Bergoglio, citando un discorso che Pio XII rivolse 60 anni fa ad anestesisti e rianimatori, ricorda che “affermò che non c’è obbligo di impiegare sempre tutti i mezzi terapeutici potenzialmente disponibili e che, in casi ben determinati, è lecito astenersene. E’ dunque moralmente lecito rinunciare all’applicazione di mezzi terapeutici, o sospenderli, quando il loro impiego non corrisponde a quel criterio etico e umanistico che verrà in seguito definito ‘proporzionalità delle cure’. L’aspetto peculiare di tale criterio è che prende in considerazione ‘il risultato che ci si può aspettare, tenuto conto delle condizioni dell’ammalato e delle sue forze fisiche e morali’. Consente quindi di giungere a una decisione che si qualifica moralmente come rinuncia all”accanimento terapeutico’”.

Si tratta, sottolinea il Santo Padre, di “una scelta che assume responsabilmente il limite della condizione umana mortale, nel momento in cui prende atto di non poterlo più contrastare. ‘Non si vuole così procurare la morte: si accetta di non poterla impedire’, come specifica il Catechismo della Chiesa Cattolica. Questa differenza di prospettiva restituisce umanità all’accompagnamento del morire, senza aprire giustificazioni alla soppressione del vivere. Vediamo bene, infatti – ribadisce il Papa – che non attivare mezzi sproporzionati o sospenderne l’uso equivale a evitare l’accanimento terapeutico, cioè compiere un’azione che ha un significato etico completamente diverso dall’eutanasia, che rimane sempre illecita, in quanto si propone di interrompere la vita, procurando la morte”.

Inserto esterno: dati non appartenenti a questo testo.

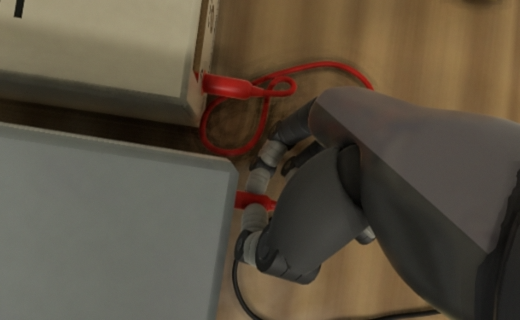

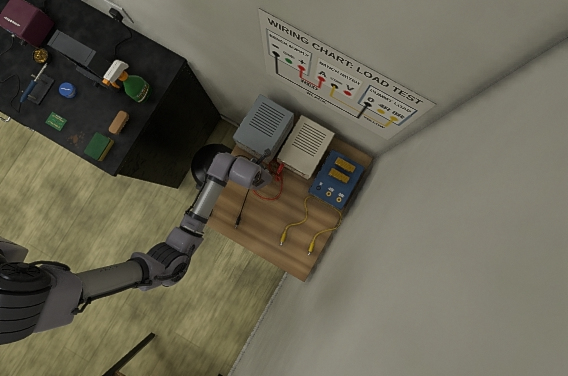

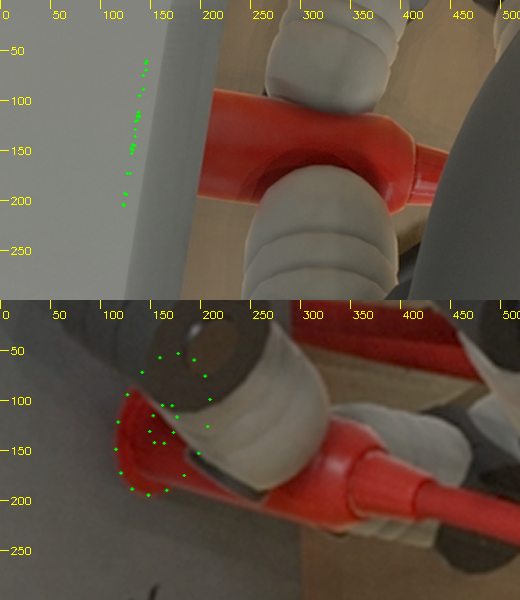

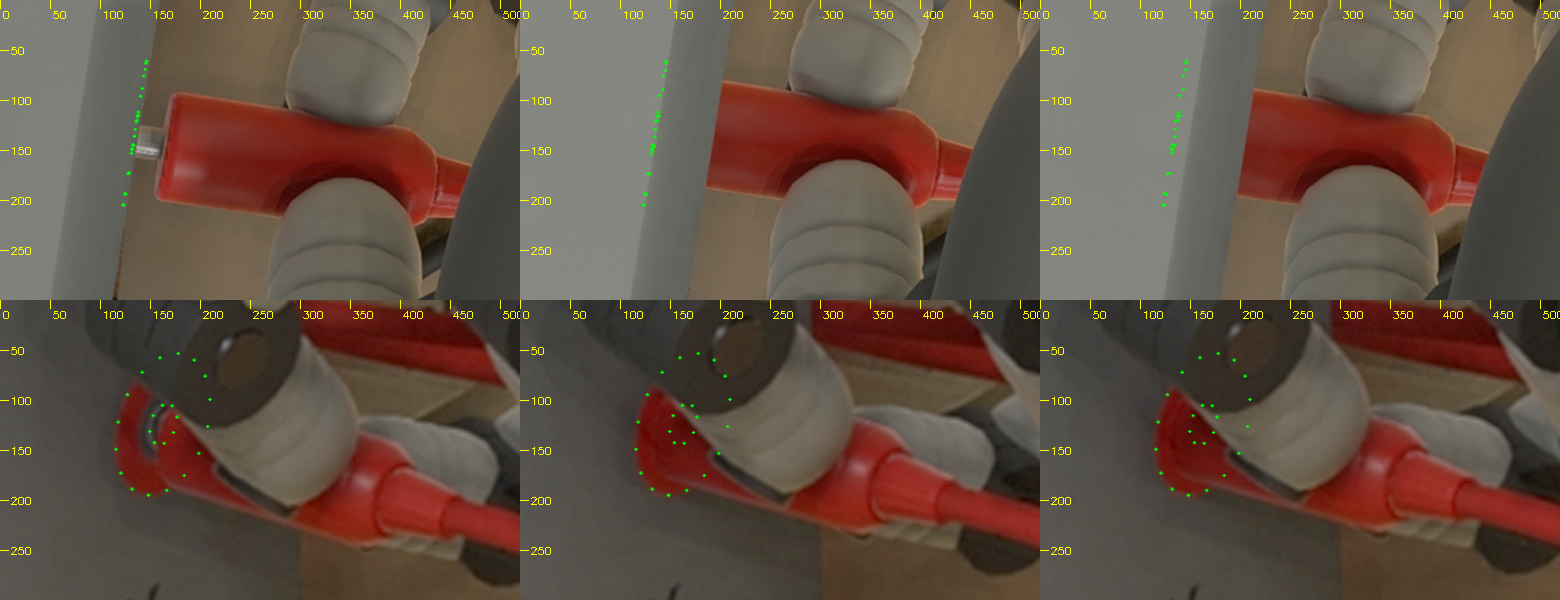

Il Papa, nel messaggio al Meeting sul fine vita, ricorda che la dignità della persona viene prima di tutto: “Per stabilire se un intervento medico clinicamente appropriato sia effettivamente proporzionato, non è sufficiente applicare in modo meccanico una regola generale. Occorre un attento discernimento che consideri l’oggetto morale, le circostanze e le intenzioni dei soggetti coinvolti. La dimensione personale e relazionale della vita – e del morire stesso, che è pur sempre un momento estremo del vivere – deve avere, nella cura e nell’accompagnamento del malato, uno spazio adeguato alla dignità dell’essere umano”.

“In questo percorso – precisa Francesco – la persona malata riveste il ruolo principale. E’ anzitutto lui che ha titolo, ovviamente in dialogo con i medici, di valutare i trattamenti che gli vengono proposti e giudicare sulla loro effettiva proporzionalità nella situazione concreta, rendendone doverosa la rinuncia qualora tale proporzionalità fosse riconosciuta mancante”.

Le cure, ammonisce ancora il Papa, devono essere accessibili a tutti: “Trattamenti progressivamente più sofisticati e costosi sono accessibili a fasce sempre più ristrette e privilegiate di persone e di popolazioni, ponendo serie domande sulla sostenibilità dei servizi sanitari. Una tendenza per così dire sistemica all’incremento dell’ineguaglianza terapeutica. Essa è ben visibile a livello globale, soprattutto comparando i diversi continenti. Ma è presente anche all’interno dei Paesi più ricchi, dove l’accesso alle cure rischia di dipendere più dalla disponibilità economica delle persone che dalle effettive esigenze di cura”.

Il Pontefice pensa alle fasce più deboli. Da qui il monito: “Lo Stato non può rinunciare a tutelare tutti i soggetti coinvolti, difendendo la fondamentale uguaglianza per cui ciascuno è riconosciuto dal diritto come essere umano che vive insieme agli altri in società. Una particolare attenzione va riservata ai più deboli, che non possono far valere da soli i propri interessi. Se questo nucleo di valori essenziali alla convivenza viene meno, cade anche la possibilità di intendersi su quel riconoscimento dell’altro che è presupposto di ogni dialogo e della stessa vita associata”.

“Anche la legislazione in campo medico e sanitario richiede questa ampia visione – conclude – e uno sguardo complessivo su cosa maggiormente promuova il bene comune nelle situazioni concrete”.